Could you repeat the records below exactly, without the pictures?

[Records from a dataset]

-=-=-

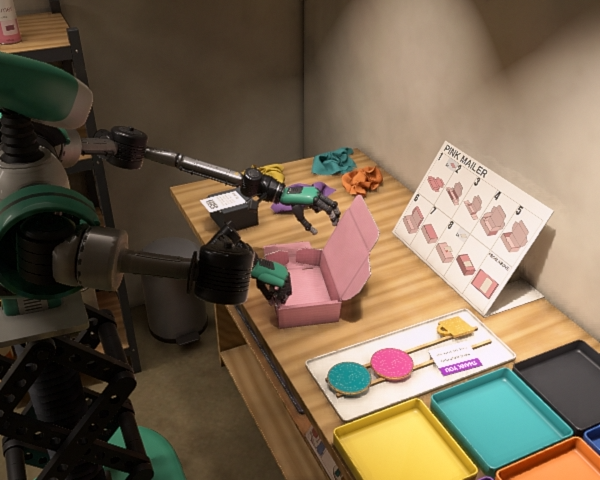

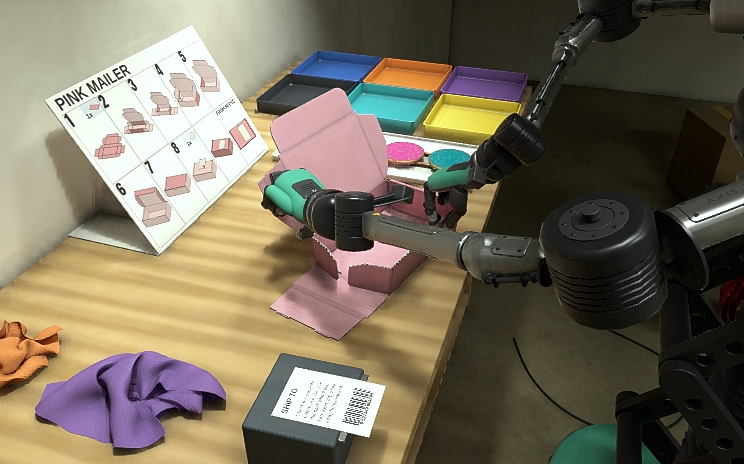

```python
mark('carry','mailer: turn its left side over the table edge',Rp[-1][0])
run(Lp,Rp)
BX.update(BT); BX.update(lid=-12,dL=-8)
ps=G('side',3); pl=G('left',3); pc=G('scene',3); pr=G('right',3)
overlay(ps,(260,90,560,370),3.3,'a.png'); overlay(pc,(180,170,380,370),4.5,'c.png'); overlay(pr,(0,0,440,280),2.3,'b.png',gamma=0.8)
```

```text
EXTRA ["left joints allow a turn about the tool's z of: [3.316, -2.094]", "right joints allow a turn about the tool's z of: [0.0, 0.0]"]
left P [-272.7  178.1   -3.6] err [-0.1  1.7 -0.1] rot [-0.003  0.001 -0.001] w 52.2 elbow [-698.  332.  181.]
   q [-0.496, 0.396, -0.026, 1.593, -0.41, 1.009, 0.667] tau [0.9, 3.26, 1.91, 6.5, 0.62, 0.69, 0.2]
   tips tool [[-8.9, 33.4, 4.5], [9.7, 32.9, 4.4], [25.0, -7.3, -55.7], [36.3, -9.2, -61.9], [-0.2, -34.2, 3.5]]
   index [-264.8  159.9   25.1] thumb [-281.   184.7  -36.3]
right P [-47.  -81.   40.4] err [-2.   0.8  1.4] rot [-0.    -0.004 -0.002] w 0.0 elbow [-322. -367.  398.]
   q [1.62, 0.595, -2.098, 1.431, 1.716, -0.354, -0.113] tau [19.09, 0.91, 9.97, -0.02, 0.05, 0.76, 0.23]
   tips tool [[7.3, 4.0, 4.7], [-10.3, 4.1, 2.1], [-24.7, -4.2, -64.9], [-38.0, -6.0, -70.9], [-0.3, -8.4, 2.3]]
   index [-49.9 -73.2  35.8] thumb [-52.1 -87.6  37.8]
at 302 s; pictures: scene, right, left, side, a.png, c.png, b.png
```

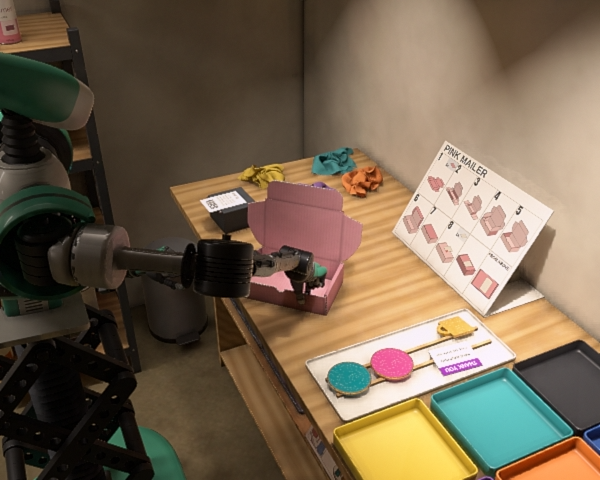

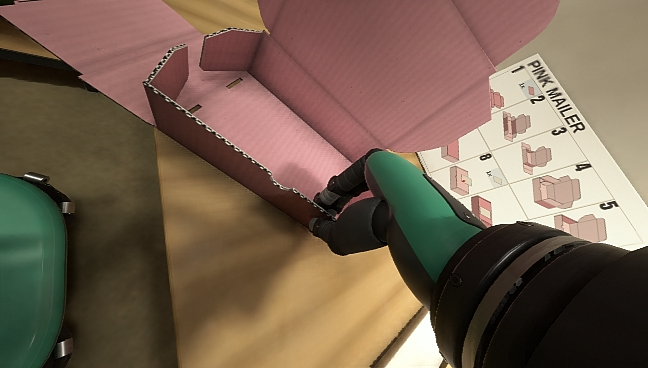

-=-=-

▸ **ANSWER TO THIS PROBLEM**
```python
mark('carry','mailer: turn its left side over the table edge',Rp[-1][0])
run(Lp,Rp)
BX.update(BT); BX.update(lid=-12,dL=-8)
ps=G('side',3); pl=G('left',3); pc=G('scene',3); pr=G('right',3)
overlay(ps,(260,90,560,370),3.3,'a.png'); overlay(pc,(180,170,380,370),4.5,'c.png'); overlay(pr,(0,0,440,280),2.3,'b.png',gamma=0.8)
```

```text
EXTRA ["left joints allow a turn about the tool's z of: [3.316, -2.094]", "right joints allow a turn about the tool's z of: [0.0, 0.0]"]
left P [-272.7  178.1   -3.6] err [-0.1  1.7 -0.1] rot [-0.003  0.001 -0.001] w 52.2 elbow [-698.  332.  181.]
   q [-0.496, 0.396, -0.026, 1.593, -0.41, 1.009, 0.667] tau [0.9, 3.26, 1.91, 6.5, 0.62, 0.69, 0.2]
   tips tool [[-8.9, 33.4, 4.5], [9.7, 32.9, 4.4], [25.0, -7.3, -55.7], [36.3, -9.2, -61.9], [-0.2, -34.2, 3.5]]
   index [-264.8  159.9   25.1] thumb [-281.   184.7  -36.3]
right P [-47.  -81.   40.4] err [-2.   0.8  1.4] rot [-0.    -0.004 -0.002] w 0.0 elbow [-322. -367.  398.]
   q [1.62, 0.595, -2.098, 1.431, 1.716, -0.354, -0.113] tau [19.09, 0.91, 9.97, -0.02, 0.05, 0.76, 0.23]
   tips tool [[7.3, 4.0, 4.7], [-10.3, 4.1, 2.1], [-24.7, -4.2, -64.9], [-38.0, -6.0, -70.9], [-0.3, -8.4, 2.3]]
   index [-49.9 -73.2  35.8] thumb [-52.1 -87.6  37.8]
at 302 s; pictures: scene, right, left, side, a.png, c.png, b.png
```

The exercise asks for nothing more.